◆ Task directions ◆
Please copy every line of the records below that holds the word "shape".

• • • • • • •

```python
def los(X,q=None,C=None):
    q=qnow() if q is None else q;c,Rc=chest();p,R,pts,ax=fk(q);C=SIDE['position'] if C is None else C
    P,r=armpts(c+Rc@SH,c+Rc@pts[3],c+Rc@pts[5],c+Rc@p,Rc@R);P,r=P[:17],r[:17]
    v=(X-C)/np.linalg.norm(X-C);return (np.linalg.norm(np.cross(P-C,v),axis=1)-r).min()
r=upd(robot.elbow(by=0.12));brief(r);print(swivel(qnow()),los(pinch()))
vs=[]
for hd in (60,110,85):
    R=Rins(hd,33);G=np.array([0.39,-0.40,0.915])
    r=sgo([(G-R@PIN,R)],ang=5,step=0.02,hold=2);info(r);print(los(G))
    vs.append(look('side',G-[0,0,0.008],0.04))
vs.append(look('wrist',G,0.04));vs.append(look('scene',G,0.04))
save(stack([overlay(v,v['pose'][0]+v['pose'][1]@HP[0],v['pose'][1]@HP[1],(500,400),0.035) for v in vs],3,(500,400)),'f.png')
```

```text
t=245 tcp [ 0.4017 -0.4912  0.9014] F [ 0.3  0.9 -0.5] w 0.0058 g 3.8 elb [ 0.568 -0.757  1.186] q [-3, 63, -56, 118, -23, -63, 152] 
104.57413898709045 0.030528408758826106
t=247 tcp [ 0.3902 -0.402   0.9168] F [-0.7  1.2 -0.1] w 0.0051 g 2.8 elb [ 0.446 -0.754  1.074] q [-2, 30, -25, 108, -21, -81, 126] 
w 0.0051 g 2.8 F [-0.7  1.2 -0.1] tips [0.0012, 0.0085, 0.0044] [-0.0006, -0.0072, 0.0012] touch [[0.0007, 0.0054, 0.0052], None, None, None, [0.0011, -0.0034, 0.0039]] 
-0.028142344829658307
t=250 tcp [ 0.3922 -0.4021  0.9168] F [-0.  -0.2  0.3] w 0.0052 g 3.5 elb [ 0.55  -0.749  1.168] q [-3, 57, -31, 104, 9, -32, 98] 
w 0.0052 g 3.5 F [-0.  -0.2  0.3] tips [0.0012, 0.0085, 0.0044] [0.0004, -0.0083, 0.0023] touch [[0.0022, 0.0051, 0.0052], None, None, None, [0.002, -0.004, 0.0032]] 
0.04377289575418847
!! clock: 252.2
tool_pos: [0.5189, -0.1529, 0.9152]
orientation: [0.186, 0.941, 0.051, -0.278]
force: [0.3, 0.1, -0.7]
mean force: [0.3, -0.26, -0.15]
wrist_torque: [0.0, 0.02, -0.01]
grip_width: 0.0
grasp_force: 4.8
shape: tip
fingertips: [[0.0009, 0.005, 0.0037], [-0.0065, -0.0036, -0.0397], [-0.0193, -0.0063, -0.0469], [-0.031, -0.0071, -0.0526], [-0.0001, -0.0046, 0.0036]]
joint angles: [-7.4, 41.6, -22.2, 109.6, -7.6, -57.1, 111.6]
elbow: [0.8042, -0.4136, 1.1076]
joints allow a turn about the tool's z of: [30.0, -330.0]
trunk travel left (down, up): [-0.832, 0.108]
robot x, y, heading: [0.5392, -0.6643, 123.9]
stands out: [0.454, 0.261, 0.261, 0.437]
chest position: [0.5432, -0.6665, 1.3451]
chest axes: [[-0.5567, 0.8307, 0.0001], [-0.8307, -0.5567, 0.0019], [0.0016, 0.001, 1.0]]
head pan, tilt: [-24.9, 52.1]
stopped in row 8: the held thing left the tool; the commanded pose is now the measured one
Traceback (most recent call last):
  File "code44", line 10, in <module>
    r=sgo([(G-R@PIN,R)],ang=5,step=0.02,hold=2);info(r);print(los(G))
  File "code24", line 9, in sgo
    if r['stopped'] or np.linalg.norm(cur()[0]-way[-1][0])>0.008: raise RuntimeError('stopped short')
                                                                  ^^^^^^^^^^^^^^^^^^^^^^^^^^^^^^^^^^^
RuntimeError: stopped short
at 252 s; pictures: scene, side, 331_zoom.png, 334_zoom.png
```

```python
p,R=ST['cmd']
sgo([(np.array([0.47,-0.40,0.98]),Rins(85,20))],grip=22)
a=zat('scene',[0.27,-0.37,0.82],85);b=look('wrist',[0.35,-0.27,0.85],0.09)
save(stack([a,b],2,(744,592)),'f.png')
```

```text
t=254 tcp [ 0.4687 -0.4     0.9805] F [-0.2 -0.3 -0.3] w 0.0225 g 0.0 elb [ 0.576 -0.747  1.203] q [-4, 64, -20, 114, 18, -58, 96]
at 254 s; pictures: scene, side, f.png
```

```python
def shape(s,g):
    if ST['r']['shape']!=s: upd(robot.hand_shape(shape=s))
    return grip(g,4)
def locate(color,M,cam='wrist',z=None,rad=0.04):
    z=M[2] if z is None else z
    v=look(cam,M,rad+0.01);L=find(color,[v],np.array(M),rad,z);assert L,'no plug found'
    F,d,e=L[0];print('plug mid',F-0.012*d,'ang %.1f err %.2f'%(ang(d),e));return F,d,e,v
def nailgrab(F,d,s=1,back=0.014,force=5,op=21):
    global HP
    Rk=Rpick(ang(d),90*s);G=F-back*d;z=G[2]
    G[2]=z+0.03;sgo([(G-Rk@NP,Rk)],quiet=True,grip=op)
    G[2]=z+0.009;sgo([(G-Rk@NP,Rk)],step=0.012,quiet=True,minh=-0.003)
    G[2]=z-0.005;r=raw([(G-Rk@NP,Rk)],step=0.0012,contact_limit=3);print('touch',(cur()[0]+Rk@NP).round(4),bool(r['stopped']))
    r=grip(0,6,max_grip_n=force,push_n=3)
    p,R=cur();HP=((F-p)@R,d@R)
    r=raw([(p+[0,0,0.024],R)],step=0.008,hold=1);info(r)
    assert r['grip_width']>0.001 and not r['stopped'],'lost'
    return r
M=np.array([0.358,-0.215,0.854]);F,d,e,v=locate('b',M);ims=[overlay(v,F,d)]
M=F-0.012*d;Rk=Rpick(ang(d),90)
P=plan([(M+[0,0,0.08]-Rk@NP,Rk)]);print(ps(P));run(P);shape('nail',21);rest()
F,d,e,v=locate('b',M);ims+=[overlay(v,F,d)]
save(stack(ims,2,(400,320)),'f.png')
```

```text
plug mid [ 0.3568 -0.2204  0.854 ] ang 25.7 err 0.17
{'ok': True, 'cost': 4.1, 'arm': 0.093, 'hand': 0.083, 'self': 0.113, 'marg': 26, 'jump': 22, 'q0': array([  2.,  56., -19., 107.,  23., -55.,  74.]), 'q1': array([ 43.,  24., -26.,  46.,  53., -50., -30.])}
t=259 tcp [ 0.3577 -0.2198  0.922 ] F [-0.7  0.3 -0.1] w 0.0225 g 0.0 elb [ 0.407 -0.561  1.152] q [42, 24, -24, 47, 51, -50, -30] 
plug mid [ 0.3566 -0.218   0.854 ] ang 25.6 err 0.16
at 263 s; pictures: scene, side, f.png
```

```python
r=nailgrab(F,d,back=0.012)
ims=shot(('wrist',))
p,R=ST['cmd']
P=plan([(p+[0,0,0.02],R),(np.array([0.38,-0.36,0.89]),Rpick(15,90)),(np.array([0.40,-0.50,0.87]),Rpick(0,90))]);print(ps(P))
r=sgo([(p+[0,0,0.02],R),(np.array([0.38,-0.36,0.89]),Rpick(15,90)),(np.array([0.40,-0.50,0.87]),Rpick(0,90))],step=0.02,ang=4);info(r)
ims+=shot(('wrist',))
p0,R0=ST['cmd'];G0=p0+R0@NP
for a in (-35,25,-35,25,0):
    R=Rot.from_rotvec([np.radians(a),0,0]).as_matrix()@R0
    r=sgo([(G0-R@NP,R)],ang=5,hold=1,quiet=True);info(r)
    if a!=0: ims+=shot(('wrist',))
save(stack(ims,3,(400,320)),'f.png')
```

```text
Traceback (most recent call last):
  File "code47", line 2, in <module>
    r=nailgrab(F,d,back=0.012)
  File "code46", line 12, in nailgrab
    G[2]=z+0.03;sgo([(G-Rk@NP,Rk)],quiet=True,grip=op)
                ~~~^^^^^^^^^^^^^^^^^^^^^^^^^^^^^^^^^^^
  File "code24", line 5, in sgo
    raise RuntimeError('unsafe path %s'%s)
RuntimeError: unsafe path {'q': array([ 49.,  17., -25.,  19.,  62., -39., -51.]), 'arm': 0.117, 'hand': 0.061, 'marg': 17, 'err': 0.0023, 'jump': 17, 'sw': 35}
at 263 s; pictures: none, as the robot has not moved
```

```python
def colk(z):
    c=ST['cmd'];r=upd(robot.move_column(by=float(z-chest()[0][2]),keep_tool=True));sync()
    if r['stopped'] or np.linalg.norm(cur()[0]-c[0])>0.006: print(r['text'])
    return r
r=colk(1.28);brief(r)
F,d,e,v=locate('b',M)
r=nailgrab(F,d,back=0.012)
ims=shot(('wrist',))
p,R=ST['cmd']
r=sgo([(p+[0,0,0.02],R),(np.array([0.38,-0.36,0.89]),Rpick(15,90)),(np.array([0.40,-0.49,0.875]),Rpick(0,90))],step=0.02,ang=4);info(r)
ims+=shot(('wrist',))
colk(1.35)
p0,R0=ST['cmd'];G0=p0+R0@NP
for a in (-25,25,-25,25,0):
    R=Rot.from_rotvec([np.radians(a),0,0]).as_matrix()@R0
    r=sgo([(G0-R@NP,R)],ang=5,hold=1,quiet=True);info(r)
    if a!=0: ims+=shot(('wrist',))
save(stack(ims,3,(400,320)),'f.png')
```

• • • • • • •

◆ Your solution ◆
shape: tip
def shape(s,g):
    if ST['r']['shape']!=s: upd(robot.hand_shape(shape=s))
P=plan([(M+[0,0,0.08]-Rk@NP,Rk)]);print(ps(P));run(P);shape('nail',21);rest()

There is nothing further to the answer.